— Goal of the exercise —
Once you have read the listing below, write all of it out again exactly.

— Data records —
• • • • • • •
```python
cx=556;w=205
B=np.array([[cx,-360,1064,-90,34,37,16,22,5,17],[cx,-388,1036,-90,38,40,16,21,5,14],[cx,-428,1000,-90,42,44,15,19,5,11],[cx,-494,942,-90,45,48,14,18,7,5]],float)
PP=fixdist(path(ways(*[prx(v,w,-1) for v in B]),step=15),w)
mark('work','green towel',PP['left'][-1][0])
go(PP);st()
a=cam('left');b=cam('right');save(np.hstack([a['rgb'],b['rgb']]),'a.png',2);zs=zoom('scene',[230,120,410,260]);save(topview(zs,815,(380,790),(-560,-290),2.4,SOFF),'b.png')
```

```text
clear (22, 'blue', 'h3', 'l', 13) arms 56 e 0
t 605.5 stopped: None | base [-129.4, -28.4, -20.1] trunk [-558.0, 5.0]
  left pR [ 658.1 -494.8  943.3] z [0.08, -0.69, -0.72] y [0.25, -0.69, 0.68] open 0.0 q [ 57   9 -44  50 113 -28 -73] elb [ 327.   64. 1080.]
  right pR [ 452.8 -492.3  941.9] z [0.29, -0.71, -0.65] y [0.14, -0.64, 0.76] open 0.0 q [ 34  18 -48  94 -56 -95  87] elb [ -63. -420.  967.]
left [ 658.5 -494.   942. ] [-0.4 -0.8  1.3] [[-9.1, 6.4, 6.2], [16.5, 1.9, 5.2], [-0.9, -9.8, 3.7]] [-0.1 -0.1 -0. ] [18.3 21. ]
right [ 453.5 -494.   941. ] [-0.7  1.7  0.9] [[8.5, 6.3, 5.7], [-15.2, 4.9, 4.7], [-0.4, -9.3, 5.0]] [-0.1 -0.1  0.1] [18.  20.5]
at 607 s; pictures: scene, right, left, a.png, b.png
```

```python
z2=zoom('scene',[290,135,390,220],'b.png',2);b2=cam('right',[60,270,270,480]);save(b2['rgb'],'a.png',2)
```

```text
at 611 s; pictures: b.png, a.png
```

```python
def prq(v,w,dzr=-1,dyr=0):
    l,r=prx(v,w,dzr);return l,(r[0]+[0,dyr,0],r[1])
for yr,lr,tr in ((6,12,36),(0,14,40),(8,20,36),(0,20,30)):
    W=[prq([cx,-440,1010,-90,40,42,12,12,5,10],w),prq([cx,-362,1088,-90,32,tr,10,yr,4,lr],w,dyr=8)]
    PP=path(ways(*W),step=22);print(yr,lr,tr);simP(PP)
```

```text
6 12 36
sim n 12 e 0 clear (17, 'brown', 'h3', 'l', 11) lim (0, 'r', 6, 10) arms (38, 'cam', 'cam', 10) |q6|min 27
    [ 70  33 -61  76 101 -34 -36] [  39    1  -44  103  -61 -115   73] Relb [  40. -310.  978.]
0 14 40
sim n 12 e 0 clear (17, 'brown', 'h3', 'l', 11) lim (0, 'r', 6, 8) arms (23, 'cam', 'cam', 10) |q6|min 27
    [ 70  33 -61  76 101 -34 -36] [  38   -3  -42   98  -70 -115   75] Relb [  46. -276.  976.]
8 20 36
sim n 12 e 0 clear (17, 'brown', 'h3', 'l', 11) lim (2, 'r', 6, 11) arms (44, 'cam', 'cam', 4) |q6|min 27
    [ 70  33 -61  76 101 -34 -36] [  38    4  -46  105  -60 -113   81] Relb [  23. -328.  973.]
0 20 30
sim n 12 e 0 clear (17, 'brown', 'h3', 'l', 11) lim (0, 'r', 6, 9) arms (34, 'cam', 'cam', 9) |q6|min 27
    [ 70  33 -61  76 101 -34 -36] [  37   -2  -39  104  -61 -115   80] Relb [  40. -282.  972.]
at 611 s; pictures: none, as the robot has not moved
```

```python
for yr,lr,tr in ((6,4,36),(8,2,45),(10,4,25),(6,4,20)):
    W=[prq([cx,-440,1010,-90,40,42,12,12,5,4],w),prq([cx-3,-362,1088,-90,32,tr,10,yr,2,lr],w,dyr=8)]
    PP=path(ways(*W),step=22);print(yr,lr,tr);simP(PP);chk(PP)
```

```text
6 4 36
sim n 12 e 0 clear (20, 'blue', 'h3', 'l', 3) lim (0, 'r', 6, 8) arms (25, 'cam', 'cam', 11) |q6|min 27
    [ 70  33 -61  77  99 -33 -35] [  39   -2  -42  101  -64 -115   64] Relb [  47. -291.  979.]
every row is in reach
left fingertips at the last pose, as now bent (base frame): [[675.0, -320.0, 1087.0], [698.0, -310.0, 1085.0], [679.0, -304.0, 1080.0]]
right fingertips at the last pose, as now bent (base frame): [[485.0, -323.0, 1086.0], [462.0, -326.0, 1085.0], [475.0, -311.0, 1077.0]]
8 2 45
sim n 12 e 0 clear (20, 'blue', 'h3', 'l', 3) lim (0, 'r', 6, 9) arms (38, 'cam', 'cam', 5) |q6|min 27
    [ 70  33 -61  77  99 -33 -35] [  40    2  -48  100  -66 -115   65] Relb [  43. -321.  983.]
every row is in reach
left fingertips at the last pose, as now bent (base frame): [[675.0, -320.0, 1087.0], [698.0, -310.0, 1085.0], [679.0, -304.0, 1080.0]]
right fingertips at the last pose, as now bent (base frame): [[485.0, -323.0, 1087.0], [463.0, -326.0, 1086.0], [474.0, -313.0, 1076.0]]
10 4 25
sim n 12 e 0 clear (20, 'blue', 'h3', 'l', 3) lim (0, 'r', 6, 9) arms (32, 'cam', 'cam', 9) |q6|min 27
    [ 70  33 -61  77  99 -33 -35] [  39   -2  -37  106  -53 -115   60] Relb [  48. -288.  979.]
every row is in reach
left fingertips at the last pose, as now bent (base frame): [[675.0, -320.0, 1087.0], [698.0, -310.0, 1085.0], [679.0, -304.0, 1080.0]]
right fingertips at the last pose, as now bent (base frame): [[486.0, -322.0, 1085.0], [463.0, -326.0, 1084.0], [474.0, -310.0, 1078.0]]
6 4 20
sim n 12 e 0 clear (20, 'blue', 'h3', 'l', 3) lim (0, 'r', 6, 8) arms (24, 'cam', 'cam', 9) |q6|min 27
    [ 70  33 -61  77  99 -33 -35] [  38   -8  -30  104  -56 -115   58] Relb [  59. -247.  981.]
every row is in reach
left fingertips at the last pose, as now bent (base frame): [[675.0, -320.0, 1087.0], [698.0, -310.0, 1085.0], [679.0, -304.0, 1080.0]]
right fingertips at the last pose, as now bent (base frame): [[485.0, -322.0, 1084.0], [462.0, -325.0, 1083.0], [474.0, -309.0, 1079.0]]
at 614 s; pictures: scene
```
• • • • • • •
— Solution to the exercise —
```python
cx=556;w=205
B=np.array([[cx,-360,1064,-90,34,37,16,22,5,17],[cx,-388,1036,-90,38,40,16,21,5,14],[cx,-428,1000,-90,42,44,15,19,5,11],[cx,-494,942,-90,45,48,14,18,7,5]],float)
PP=fixdist(path(ways(*[prx(v,w,-1) for v in B]),step=15),w)
mark('work','green towel',PP['left'][-1][0])
go(PP);st()
a=cam('left');b=cam('right');save(np.hstack([a['rgb'],b['rgb']]),'a.png',2);zs=zoom('scene',[230,120,410,260]);save(topview(zs,815,(380,790),(-560,-290),2.4,SOFF),'b.png')
```

```text
clear (22, 'blue', 'h3', 'l', 13) arms 56 e 0
t 605.5 stopped: None | base [-129.4, -28.4, -20.1] trunk [-558.0, 5.0]
  left pR [ 658.1 -494.8  943.3] z [0.08, -0.69, -0.72] y [0.25, -0.69, 0.68] open 0.0 q [ 57   9 -44  50 113 -28 -73] elb [ 327.   64. 1080.]
  right pR [ 452.8 -492.3  941.9] z [0.29, -0.71, -0.65] y [0.14, -0.64, 0.76] open 0.0 q [ 34  18 -48  94 -56 -95  87] elb [ -63. -420.  967.]
left [ 658.5 -494.   942. ] [-0.4 -0.8  1.3] [[-9.1, 6.4, 6.2], [16.5, 1.9, 5.2], [-0.9, -9.8, 3.7]] [-0.1 -0.1 -0. ] [18.3 21. ]
right [ 453.5 -494.   941. ] [-0.7  1.7  0.9] [[8.5, 6.3, 5.7], [-15.2, 4.9, 4.7], [-0.4, -9.3, 5.0]] [-0.1 -0.1  0.1] [18.  20.5]
at 607 s; pictures: scene, right, left, a.png, b.png
```

```python
z2=zoom('scene',[290,135,390,220],'b.png',2);b2=cam('right',[60,270,270,480]);save(b2['rgb'],'a.png',2)
```

```text
at 611 s; pictures: b.png, a.png
```

```python
def prq(v,w,dzr=-1,dyr=0):
    l,r=prx(v,w,dzr);return l,(r[0]+[0,dyr,0],r[1])
for yr,lr,tr in ((6,12,36),(0,14,40),(8,20,36),(0,20,30)):
    W=[prq([cx,-440,1010,-90,40,42,12,12,5,10],w),prq([cx,-362,1088,-90,32,tr,10,yr,4,lr],w,dyr=8)]
    PP=path(ways(*W),step=22);print(yr,lr,tr);simP(PP)
```

```text
6 12 36
sim n 12 e 0 clear (17, 'brown', 'h3', 'l', 11) lim (0, 'r', 6, 10) arms (38, 'cam', 'cam', 10) |q6|min 27
    [ 70  33 -61  76 101 -34 -36] [  39    1  -44  103  -61 -115   73] Relb [  40. -310.  978.]
0 14 40
sim n 12 e 0 clear (17, 'brown', 'h3', 'l', 11) lim (0, 'r', 6, 8) arms (23, 'cam', 'cam', 10) |q6|min 27
    [ 70  33 -61  76 101 -34 -36] [  38   -3  -42   98  -70 -115   75] Relb [  46. -276.  976.]
8 20 36
sim n 12 e 0 clear (17, 'brown', 'h3', 'l', 11) lim (2, 'r', 6, 11) arms (44, 'cam', 'cam', 4) |q6|min 27
    [ 70  33 -61  76 101 -34 -36] [  38    4  -46  105  -60 -113   81] Relb [  23. -328.  973.]
0 20 30
sim n 12 e 0 clear (17, 'brown', 'h3', 'l', 11) lim (0, 'r', 6, 9) arms (34, 'cam', 'cam', 9) |q6|min 27
    [ 70  33 -61  76 101 -34 -36] [  37   -2  -39  104  -61 -115   80] Relb [  40. -282.  972.]
at 611 s; pictures: none, as the robot has not moved
```

```python
for yr,lr,tr in ((6,4,36),(8,2,45),(10,4,25),(6,4,20)):
    W=[prq([cx,-440,1010,-90,40,42,12,12,5,4],w),prq([cx-3,-362,1088,-90,32,tr,10,yr,2,lr],w,dyr=8)]
    PP=path(ways(*W),step=22);print(yr,lr,tr);simP(PP);chk(PP)
```

```text
6 4 36
sim n 12 e 0 clear (20, 'blue', 'h3', 'l', 3) lim (0, 'r', 6, 8) arms (25, 'cam', 'cam', 11) |q6|min 27
    [ 70  33 -61  77  99 -33 -35] [  39   -2  -42  101  -64 -115   64] Relb [  47. -291.  979.]
every row is in reach
left fingertips at the last pose, as now bent (base frame): [[675.0, -320.0, 1087.0], [698.0, -310.0, 1085.0], [679.0, -304.0, 1080.0]]
right fingertips at the last pose, as now bent (base frame): [[485.0, -323.0, 1086.0], [462.0, -326.0, 1085.0], [475.0, -311.0, 1077.0]]
8 2 45
sim n 12 e 0 clear (20, 'blue', 'h3', 'l', 3) lim (0, 'r', 6, 9) arms (38, 'cam', 'cam', 5) |q6|min 27
    [ 70  33 -61  77  99 -33 -35] [  40    2  -48  100  -66 -115   65] Relb [  43. -321.  983.]
every row is in reach
left fingertips at the last pose, as now bent (base frame): [[675.0, -320.0, 1087.0], [698.0, -310.0, 1085.0], [679.0, -304.0, 1080.0]]
right fingertips at the last pose, as now bent (base frame): [[485.0, -323.0, 1087.0], [463.0, -326.0, 1086.0], [474.0, -313.0, 1076.0]]
10 4 25
sim n 12 e 0 clear (20, 'blue', 'h3', 'l', 3) lim (0, 'r', 6, 9) arms (32, 'cam', 'cam', 9) |q6|min 27
    [ 70  33 -61  77  99 -33 -35] [  39   -2  -37  106  -53 -115   60] Relb [  48. -288.  979.]
every row is in reach
left fingertips at the last pose, as now bent (base frame): [[675.0, -320.0, 1087.0], [698.0, -310.0, 1085.0], [679.0, -304.0, 1080.0]]
right fingertips at the last pose, as now bent (base frame): [[486.0, -322.0, 1085.0], [463.0, -326.0, 1084.0], [474.0, -310.0, 1078.0]]
6 4 20
sim n 12 e 0 clear (20, 'blue', 'h3', 'l', 3) lim (0, 'r', 6, 8) arms (24, 'cam', 'cam', 9) |q6|min 27
    [ 70  33 -61  77  99 -33 -35] [  38   -8  -30  104  -56 -115   58] Relb [  59. -247.  981.]
every row is in reach
left fingertips at the last pose, as now bent (base frame): [[675.0, -320.0, 1087.0], [698.0, -310.0, 1085.0], [679.0, -304.0, 1080.0]]
right fingertips at the last pose, as now bent (base frame): [[485.0, -322.0, 1084.0], [462.0, -325.0, 1083.0], [474.0, -309.0, 1079.0]]
at 614 s; pictures: scene
```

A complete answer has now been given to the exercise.